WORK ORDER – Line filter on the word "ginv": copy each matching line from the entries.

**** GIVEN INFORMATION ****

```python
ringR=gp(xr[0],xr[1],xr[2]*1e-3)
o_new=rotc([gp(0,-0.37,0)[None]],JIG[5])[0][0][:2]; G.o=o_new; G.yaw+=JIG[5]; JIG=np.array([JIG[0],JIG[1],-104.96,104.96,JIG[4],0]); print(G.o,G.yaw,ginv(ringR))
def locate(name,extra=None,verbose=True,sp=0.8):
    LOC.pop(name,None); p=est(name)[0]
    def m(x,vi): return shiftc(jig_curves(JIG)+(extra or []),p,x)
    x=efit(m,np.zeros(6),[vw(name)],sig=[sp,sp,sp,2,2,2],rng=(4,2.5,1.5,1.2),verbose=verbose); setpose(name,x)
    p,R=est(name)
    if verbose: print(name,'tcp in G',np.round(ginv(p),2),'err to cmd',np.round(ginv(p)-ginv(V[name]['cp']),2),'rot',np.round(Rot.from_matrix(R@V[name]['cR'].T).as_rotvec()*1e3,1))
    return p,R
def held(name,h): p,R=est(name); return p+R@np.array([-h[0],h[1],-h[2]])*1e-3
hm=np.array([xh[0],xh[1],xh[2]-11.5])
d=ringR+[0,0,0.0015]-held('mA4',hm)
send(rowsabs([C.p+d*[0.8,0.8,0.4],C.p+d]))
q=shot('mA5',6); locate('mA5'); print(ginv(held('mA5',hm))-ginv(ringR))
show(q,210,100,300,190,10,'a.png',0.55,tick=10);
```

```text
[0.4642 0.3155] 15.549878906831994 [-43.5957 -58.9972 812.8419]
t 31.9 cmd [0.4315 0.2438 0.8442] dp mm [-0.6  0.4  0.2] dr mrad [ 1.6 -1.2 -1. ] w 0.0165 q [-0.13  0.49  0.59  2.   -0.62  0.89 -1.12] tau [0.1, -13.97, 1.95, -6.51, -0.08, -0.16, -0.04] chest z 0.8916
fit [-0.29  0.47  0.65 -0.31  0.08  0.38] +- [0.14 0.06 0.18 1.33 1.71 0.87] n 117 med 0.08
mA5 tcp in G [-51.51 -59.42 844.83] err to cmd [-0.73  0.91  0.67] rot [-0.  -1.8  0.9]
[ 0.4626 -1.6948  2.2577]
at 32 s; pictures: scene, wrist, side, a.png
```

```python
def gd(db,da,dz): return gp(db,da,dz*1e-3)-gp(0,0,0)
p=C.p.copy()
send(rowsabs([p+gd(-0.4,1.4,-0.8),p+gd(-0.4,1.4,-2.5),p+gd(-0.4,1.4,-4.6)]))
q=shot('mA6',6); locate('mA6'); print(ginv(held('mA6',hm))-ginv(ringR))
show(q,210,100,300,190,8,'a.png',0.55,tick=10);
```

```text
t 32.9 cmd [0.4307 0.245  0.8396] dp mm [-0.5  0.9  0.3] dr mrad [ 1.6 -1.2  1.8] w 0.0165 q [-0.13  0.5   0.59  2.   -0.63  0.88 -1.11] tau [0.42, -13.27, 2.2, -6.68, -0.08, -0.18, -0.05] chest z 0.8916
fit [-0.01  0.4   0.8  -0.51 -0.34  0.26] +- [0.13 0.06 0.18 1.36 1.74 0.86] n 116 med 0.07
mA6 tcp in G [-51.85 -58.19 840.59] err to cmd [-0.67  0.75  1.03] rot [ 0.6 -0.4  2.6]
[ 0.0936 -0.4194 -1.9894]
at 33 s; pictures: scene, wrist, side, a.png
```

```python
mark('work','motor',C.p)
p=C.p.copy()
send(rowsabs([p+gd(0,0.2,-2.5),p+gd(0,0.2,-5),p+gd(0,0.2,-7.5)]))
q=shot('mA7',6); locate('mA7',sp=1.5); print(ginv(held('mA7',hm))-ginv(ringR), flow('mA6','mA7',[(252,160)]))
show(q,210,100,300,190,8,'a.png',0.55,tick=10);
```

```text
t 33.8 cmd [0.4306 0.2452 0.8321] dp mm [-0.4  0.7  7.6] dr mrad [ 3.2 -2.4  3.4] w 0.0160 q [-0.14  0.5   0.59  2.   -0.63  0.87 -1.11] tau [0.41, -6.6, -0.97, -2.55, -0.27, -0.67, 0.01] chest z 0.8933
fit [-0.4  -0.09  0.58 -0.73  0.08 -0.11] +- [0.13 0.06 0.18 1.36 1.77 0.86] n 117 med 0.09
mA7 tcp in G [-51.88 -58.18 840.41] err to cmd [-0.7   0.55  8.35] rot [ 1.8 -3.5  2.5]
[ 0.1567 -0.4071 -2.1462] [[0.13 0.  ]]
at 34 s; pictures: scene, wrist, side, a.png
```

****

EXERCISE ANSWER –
o_new=rotc([gp(0,-0.37,0)[None]],JIG[5])[0][0][:2]; G.o=o_new; G.yaw+=JIG[5]; JIG=np.array([JIG[0],JIG[1],-104.96,104.96,JIG[4],0]); print(G.o,G.yaw,ginv(ringR))
    if verbose: print(name,'tcp in G',np.round(ginv(p),2),'err to cmd',np.round(ginv(p)-ginv(V[name]['cp']),2),'rot',np.round(Rot.from_matrix(R@V[name]['cR'].T).as_rotvec()*1e3,1))
q=shot('mA5',6); locate('mA5'); print(ginv(held('mA5',hm))-ginv(ringR))
q=shot('mA6',6); locate('mA6'); print(ginv(held('mA6',hm))-ginv(ringR))
q=shot('mA7',6); locate('mA7',sp=1.5); print(ginv(held('mA7',hm))-ginv(ringR), flow('mA6','mA7',[(252,160)]))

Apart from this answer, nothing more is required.